Seeing the effects of widespread smoke and fires in the Yukon, Alexander said that he and Høglund were concerned about what would happen once the rest of the circumpolar boreal forest reached higher temperatures.

Lizzy Hahn / ADN
From left: Morten Høglund, Edward Alexander and Nettie La Belle-Hamer participate in a panel on wildfires at the 2025 Arctic Encounter Symposium at the Dena’ina Center on Wednesday, July 30, 2025.

Wildfires in the Arctic have different results compared to wildfires in the Lower 48. Alexander used Alaska and California as an example. In California, wildfires burn down to the soil. Comparatively, in Alaska, the fires burn to the duff — a surface layer that insulates permafrost.

Permafrost is defined as soil or sediment that remains below 32 degrees Fahrenheit for two or more years.
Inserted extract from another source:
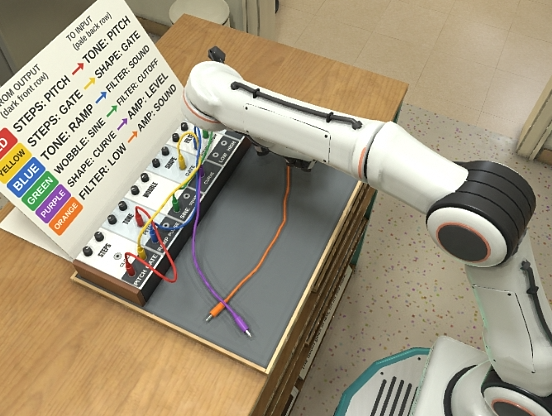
Permafrost contains large amounts of organic carbon, and as it thaws, the carbon that is trapped within the soil is released as a greenhouse gas.

The boreal forest, according to Alexander, serves as a protective blanket insulating the permafrost under it. When this blanket burns, the permafrost becomes vulnerable to thawing. Once this blanket is removed, there is no way to prevent or reverse the permafrost from thawing.
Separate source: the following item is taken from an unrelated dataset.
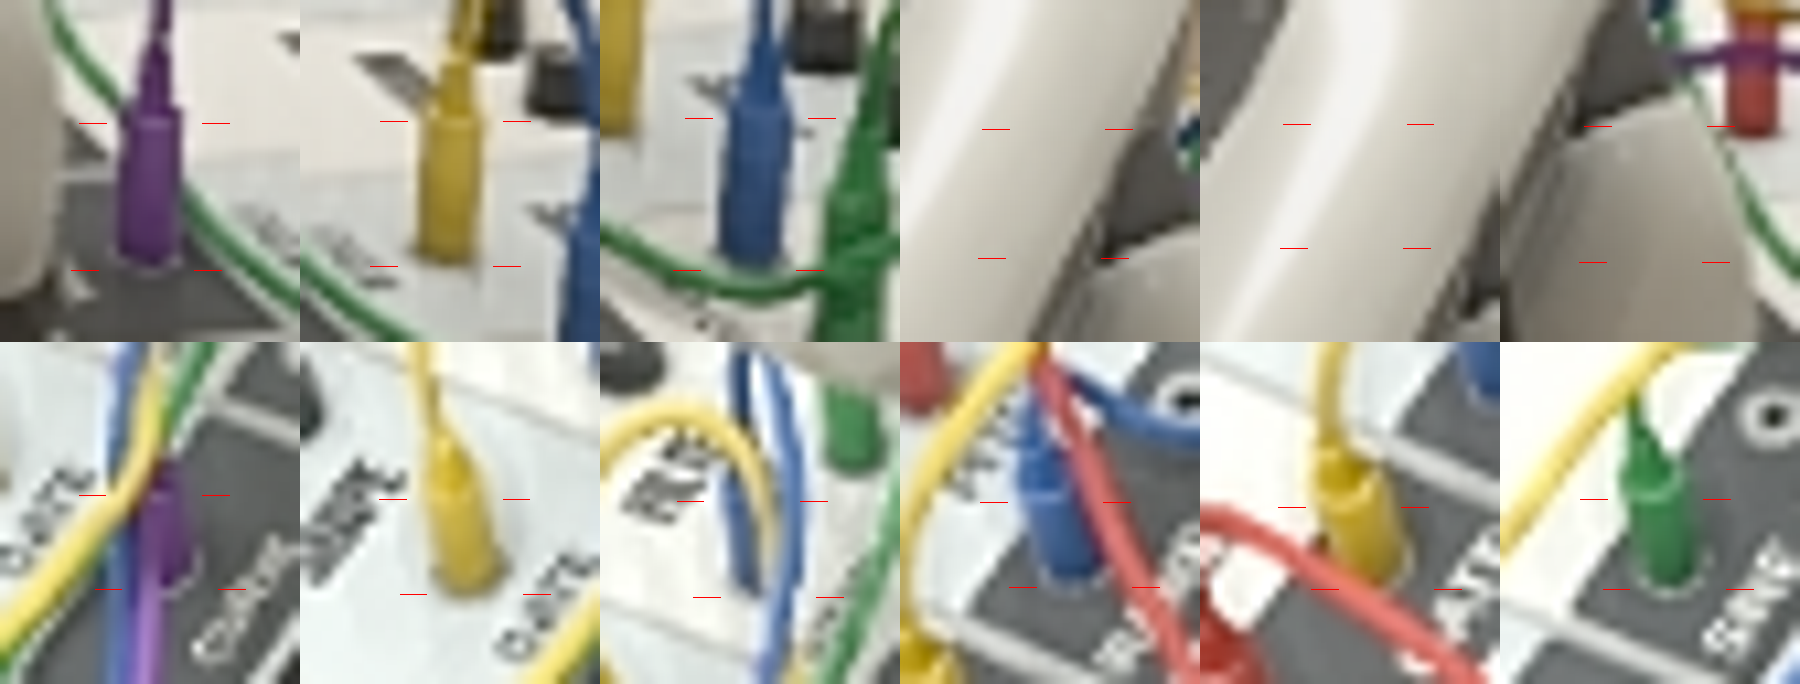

Areas in the Arctic contain permafrost whose carbon, when released, “could be more than … a small country’s entire emissions,” according to Alexander.

Last summer, 1.6 million acres of “permafrost-rich lands” in the Yukon Flats National Wildlife Refuge were moved to a higher fire protection classification. Instead of letting areas burn in the early season, firefighters will manage the fires more closely under the new classification.

The Yukon Flats spans 8.6 million acres in total.

Alexander pointed out that this area is “affecting our future.” He said that recent fires have burned so intensely on the Yukon Flats that the “yedoma is collapsing.” Yedoma is permafrost that formed in the Pleistocene period, which started roughly 2.6 million years ago.

According to the Woodwell Climate Research Center, where Alexander is a senior Arctic leader, 20% of the permafrost that is vulnerable to thawing is found in Alaska.

Boots on the ground

Alexander and fellow panelist Peter Butteri, a retired Alaska statewide fire planner, both worked as wildland firefighters. By partnering with scientists, Butteri said, firefighters are able to increase their effectiveness. Scientists at UAF like La Belle-Hamer look at various maps of the boreal forest, fire burns, scars and fuel maps to better predict fire activity.

“We’ve got long-term researchers ... providing tools that we use on a daily basis,” said Butteri.

Alexander sees an opportunity to use a new type of fire management in the state.

“As firefighters, we tend to think of things as a chain saw problem or a Pulaski problem,” Alexander said. “You can’t solve the circumpolar wildland fire crisis with a chain saw or a Pulaski (ax).”

Instead, Alexander pointed to how the Gwich’in traditionally kept large wildfires at bay. The Gwich’in practice involves burning off the “dead sticks and matter on the top” in the spring, while the ground is still frozen, Alexander said. These mild fires, as Alexander put it, allow for more biodiversity to return, compared to severe fires that lead to widespread damage.

“Mama moose has got protein shakes everywhere she goes,” Alexander said about the plants that come back after mild fires.

Similarly to mowing a lawn every two weeks, Alexander said that cultural burnings every two years can be used as preventive maintenance.

“If all the world’s permafrost thawed, I mean, there’s no amount of solar panels, or, you know, zero-emission cars or anything like that, that’s going to create food security for humans,” Alexander said.